Нечитаемые участки в F - 5'-1...26- 3', 5'- 378...381- 3'
Нечитаемые участки в R - 3'-1...35- 5', 3'-387- 5'
2. В начале делаем выравнивание, где используем прямую цепочку как референсную последовательность,
а обратную как прочтение выравниваемое по ней. Так получаем промежуточный контиг. Затем повторяем выравнивание с использованием
промежуточного контига как референсной последовательности, а в прочтении ставим прямую обратную цепочку.
Так получаем референсную последовательность.
3. Анализируем сопоставление хроматограмм из последнего выравнивания и по максимуму распознаем неопознанные нуклеотиды в референсной последовательности.

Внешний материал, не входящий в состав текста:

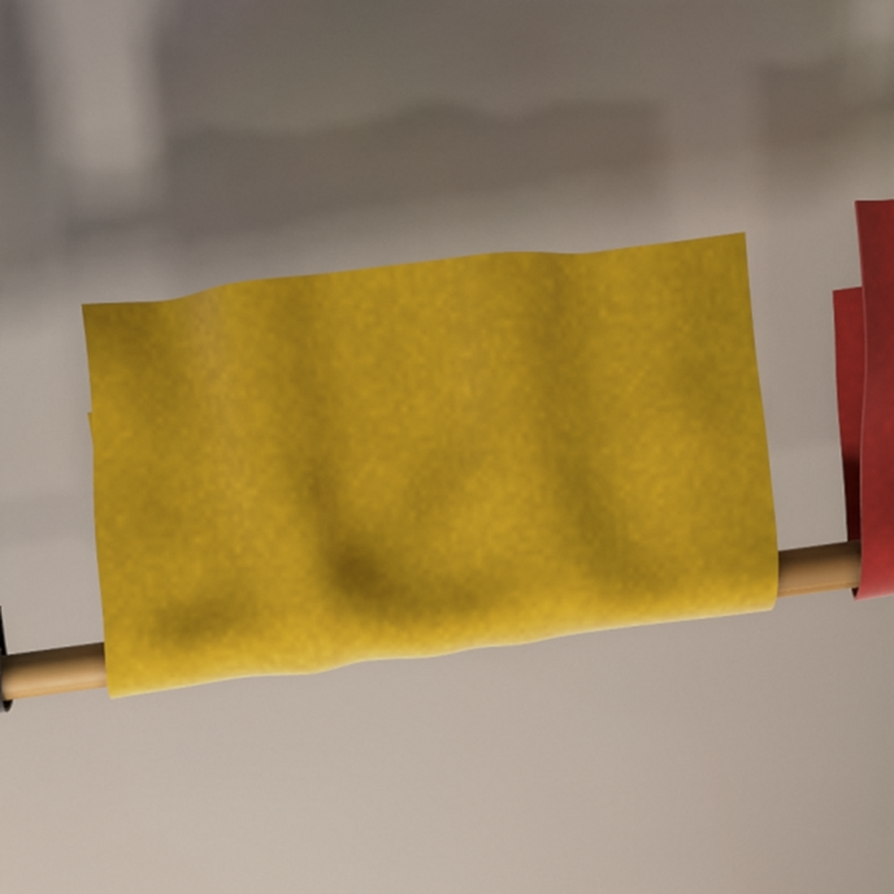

Так получаем консенсусную последовательность.
4. После этого по консенсусной последовательности исправляем прямую и обратную цепочки и добавляем к ним нечитаемые концы.

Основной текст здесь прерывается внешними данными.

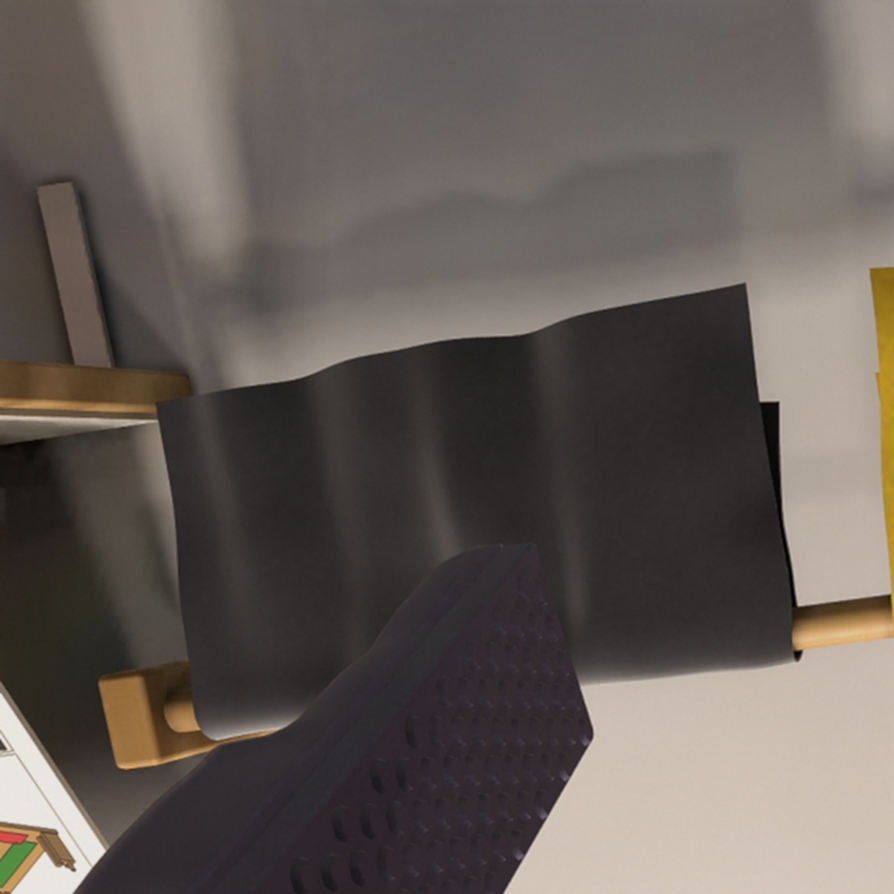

Таким образом, получаем прямую, обратную и референсную последовательности без удаления концов. (исправления показаны маленькими буквами)

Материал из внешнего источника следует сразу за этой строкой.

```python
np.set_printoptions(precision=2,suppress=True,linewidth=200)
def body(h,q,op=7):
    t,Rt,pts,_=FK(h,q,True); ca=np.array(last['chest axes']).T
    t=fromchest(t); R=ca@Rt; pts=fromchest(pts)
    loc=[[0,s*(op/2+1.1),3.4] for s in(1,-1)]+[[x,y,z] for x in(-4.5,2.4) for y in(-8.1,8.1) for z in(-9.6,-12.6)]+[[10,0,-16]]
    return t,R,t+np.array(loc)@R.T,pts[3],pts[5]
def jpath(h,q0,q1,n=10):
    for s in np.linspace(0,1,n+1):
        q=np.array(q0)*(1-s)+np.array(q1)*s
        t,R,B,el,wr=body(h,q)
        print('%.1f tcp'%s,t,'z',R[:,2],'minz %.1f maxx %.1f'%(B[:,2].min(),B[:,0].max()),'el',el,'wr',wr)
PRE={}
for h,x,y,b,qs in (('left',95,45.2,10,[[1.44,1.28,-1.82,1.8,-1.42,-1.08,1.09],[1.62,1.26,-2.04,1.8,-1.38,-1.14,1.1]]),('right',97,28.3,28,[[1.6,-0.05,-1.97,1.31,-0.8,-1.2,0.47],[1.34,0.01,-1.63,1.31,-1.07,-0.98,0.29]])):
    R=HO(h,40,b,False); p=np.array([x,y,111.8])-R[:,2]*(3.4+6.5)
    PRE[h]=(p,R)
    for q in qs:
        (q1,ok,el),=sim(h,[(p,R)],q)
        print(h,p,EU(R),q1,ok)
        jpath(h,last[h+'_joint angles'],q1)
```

На позициях 2 и 39 возможны полиморфизмы. Нуклеотиды на этих позициях не удалось однозначно распознать ни программно, ни визуально. По результатам распознавания, на 2-ой позиции: B (С or G or T), на 39-ой: V (A or С or G)
Нуклеотиды на 375, 378 и 384 позициях также, возможно, являются полиморфизмами. Их номера не попали на изображения, т.к. в начале они не попали на нумерацию референсной последовательности. По результатам распознавания на всех спорных позициях: Y (С or T)
На позициях 57,58, 74, 258, 259, 293, 297 программно верно разобраны первоначально нечитаемые нуклеотиды. Визуально они тоже легко различимы.
По результатам разбора, на позициях: 57 - A, 58 - G, 74 - A, 258 - G, 259 - A, 293 - C, 297 - G.